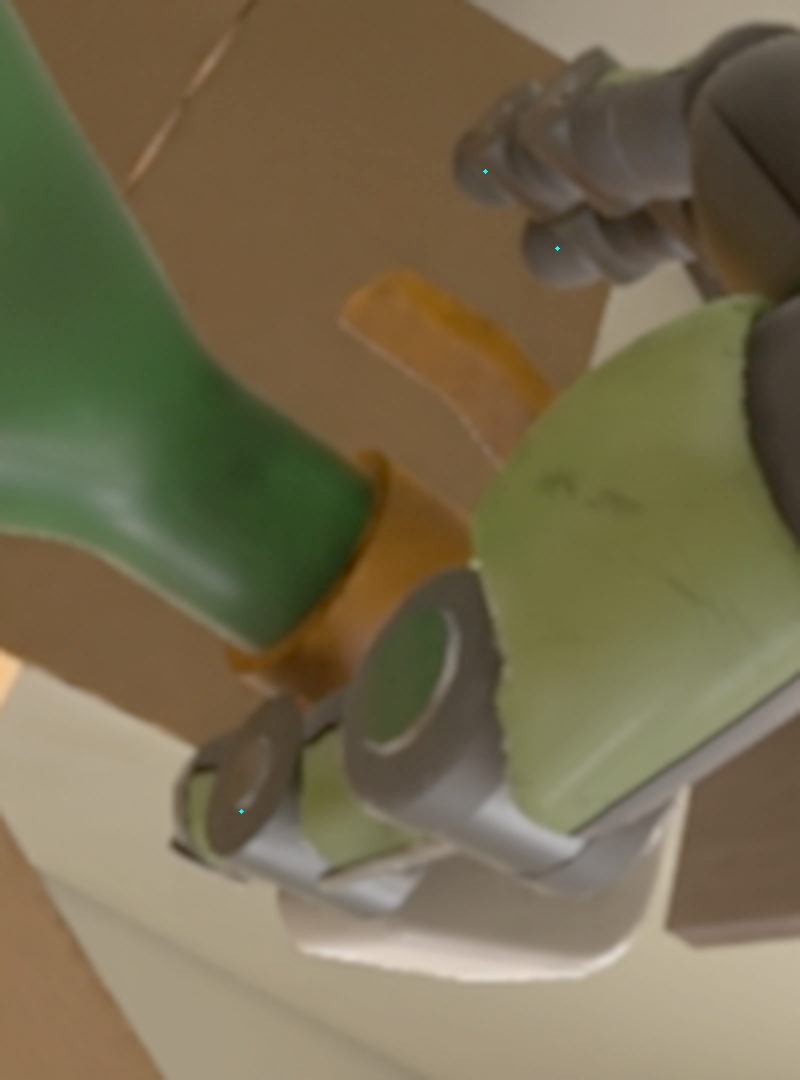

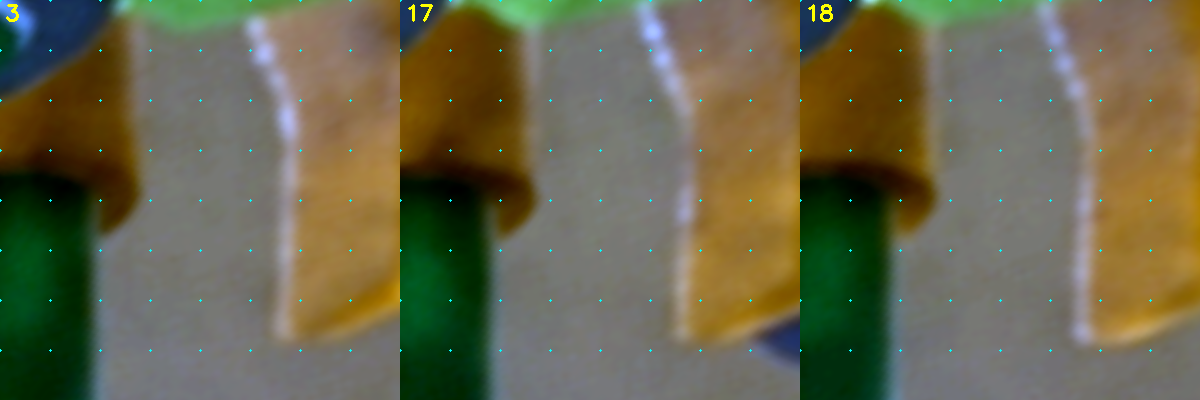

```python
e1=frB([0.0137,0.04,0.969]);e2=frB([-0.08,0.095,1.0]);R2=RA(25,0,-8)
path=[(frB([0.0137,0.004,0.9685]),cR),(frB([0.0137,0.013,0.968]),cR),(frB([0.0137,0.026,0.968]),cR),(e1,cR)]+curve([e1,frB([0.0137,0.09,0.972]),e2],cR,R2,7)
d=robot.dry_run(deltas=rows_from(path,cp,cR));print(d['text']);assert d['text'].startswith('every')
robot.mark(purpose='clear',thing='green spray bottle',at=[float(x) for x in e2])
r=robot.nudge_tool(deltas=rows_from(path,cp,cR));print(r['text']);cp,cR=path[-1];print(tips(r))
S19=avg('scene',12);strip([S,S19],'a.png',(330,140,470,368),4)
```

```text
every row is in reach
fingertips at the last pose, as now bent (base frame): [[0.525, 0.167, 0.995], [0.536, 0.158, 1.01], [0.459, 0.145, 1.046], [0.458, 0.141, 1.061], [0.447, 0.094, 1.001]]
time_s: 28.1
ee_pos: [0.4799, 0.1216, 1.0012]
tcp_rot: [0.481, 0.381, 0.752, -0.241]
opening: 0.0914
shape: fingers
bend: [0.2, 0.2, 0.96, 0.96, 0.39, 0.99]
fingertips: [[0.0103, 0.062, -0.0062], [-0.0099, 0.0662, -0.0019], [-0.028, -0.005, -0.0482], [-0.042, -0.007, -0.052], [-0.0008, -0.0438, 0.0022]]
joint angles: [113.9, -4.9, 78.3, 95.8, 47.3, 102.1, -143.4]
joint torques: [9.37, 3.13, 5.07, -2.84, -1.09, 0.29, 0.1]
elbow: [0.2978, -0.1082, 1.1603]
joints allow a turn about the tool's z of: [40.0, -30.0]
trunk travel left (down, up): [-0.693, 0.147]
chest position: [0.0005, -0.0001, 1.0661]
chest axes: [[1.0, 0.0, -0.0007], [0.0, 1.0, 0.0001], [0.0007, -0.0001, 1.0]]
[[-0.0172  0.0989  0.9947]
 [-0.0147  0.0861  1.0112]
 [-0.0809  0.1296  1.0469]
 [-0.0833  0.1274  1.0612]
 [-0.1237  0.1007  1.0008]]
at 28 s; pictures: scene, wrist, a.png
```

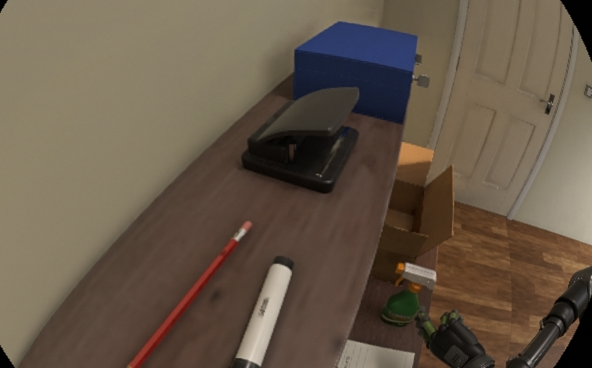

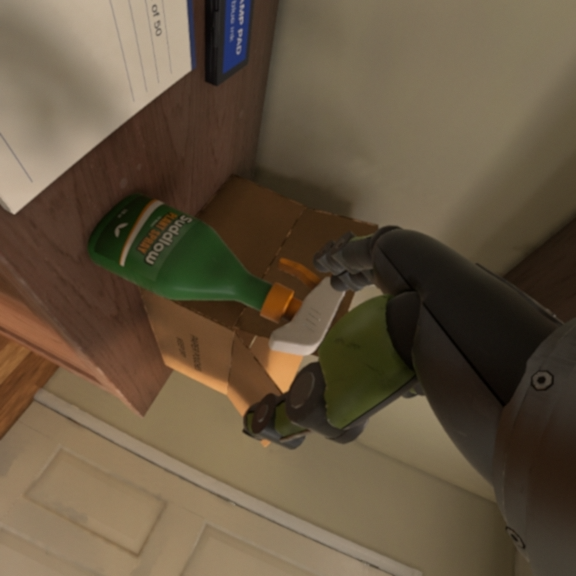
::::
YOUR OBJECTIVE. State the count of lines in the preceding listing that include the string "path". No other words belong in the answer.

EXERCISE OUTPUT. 3